How to Hook Linux System Calls for Real‑Time Monitoring and Security

1. Linux System Call Overview

System calls are the core channel through which user‑space programs interact with the kernel, enabling operations such as file I/O, process creation, and memory allocation.

1.1 Concept of System Calls

A system call is an interface provided by the kernel that user programs invoke when they need to access hardware resources, create processes, allocate memory, and perform other privileged operations.

1.2 Implementation Mechanism

On Linux, system calls are invoked via software interrupts (e.g., int 0x80 on x86 or sysenter on newer kernels). The CPU switches to kernel mode, looks up the call number in the syscall_table, and jumps to the corresponding kernel function.

2. Hook Technology Details

2.1 Ring 3 Hook Techniques

LD_PRELOAD dynamic linking intercepts functions by loading a custom shared object before any other libraries. The loader searches /etc/ld.so.cache, /etc/ld.so.preload, LD_LIBRARY_PATH, and the binary’s RPATH to locate libraries.

Update /etc/ld.so.cache with ldconfig after adding or removing shared libraries.

Specify libraries in /etc/ld.so.preload for system‑wide preloading.

Example hook.c that overrides strcmp:

#include <stdio.h>
#include <string.h>
#include <dlfcn.h>

typedef int(*STRCMP)(const char*, const char*);

int strcmp(const char *s1, const char *s2)
{
    static void *handle = NULL;
    static STRCMP old_strcmp = NULL;
    if (!handle) {
        handle = dlopen("libc.so.6", RTLD_LAZY);
        old_strcmp = (STRCMP)dlsym(handle, "strcmp");
    }
    printf("oops!!! hack function invoked. s1=<%s> s2=<%s>
", s1, s2);
    return old_strcmp(s1, s2);
}

Compile and use:

gcc -o test main.c
gcc -fPIC -shared -o hook.so hook.c -ldl
LD_PRELOAD=./hook.so ./test 123

2.2 Ring 0 Hook Techniques

Kernel‑space hooking modifies the kernel code directly, for example by patching the opcode of sys_read to jump to a custom function, or by using kprobes to insert breakpoints.

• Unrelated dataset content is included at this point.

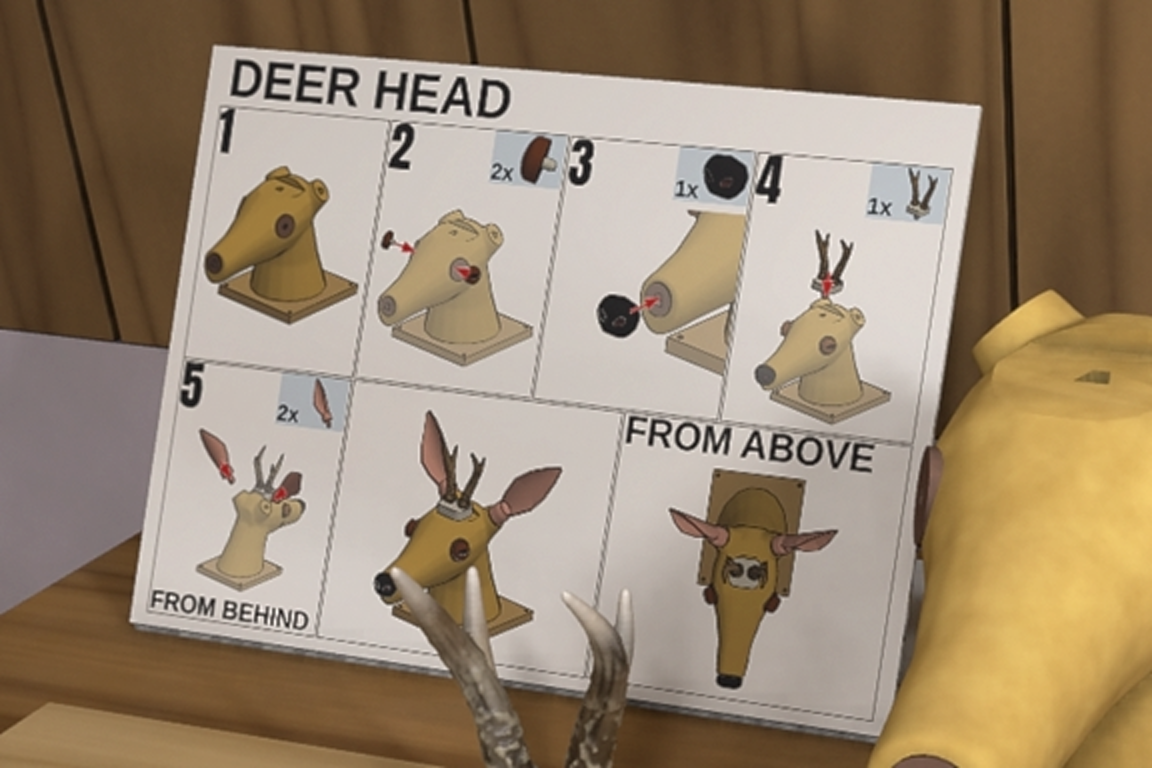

Inline hook example (simplified):

unsigned int patch_kernel_func(unsigned int handler, unsigned int old_func, unsigned int new_func)
{
    unsigned char *p = (unsigned char *)handler;
    unsigned char buf[4];
    unsigned int offset, orig;
    // Search for call opcode (0xe8) and replace offset
    // ...
    return orig;
}

kprobe registration example:

#include <linux/module.h>
#include <linux/kprobes.h>

static struct kprobe kp = {.symbol_name = "__x64_sys_open"};

static int pre_handler(struct kprobe *p, struct pt_regs *regs)
{ printk(KERN_INFO "MyHook: Before open syscall
"); return 0; }

static void post_handler(struct kprobe *p, struct pt_regs *regs, unsigned long flags)
{ printk(KERN_INFO "MyHook: After open syscall
"); }

static int __init my_init(void)
{ kp.pre_handler = pre_handler; kp.post_handler = post_handler; return register_kprobe(&kp); }

static void __exit my_exit(void) { unregister_kprobe(&kp); }

module_init(my_init);
module_exit(my_exit);
MODULE_LICENSE("GPL");

3. Common Hook Methods for Linux System Calls

3.1 Function‑Pointer Hook

Directly replace entries in syscall_table with pointers to custom functions, then optionally call the original function via a saved pointer.

3.2 GOT‑Based Hook

In user‑space, modify the Global Offset Table of a dynamically linked binary (often via LD_PRELOAD) so that calls to libc functions are redirected to custom implementations.

3.3 Kprobe Hook

Register a kprobe on a kernel function (e.g., __x64_sys_open) and provide pre‑ and post‑handlers to execute custom logic without altering kernel code.

4. Hook Challenges and Mitigations

4.1 Kernel Stability

Incorrect hook code can crash the kernel. Mitigation: extensive testing, backup modified memory regions, and graceful rollback on failure.

4.2 Compatibility

Kernel versions and architectures differ in syscall table layout. Mitigation: use version‑specific macros, runtime discovery of sys_call_table, and conditional compilation.

4.3 Security Risks

Malicious actors can abuse hooks to hide activity. Mitigation: enforce strict permission checks, audit hook installations, and employ detection tools that monitor unexpected modifications to kernel structures.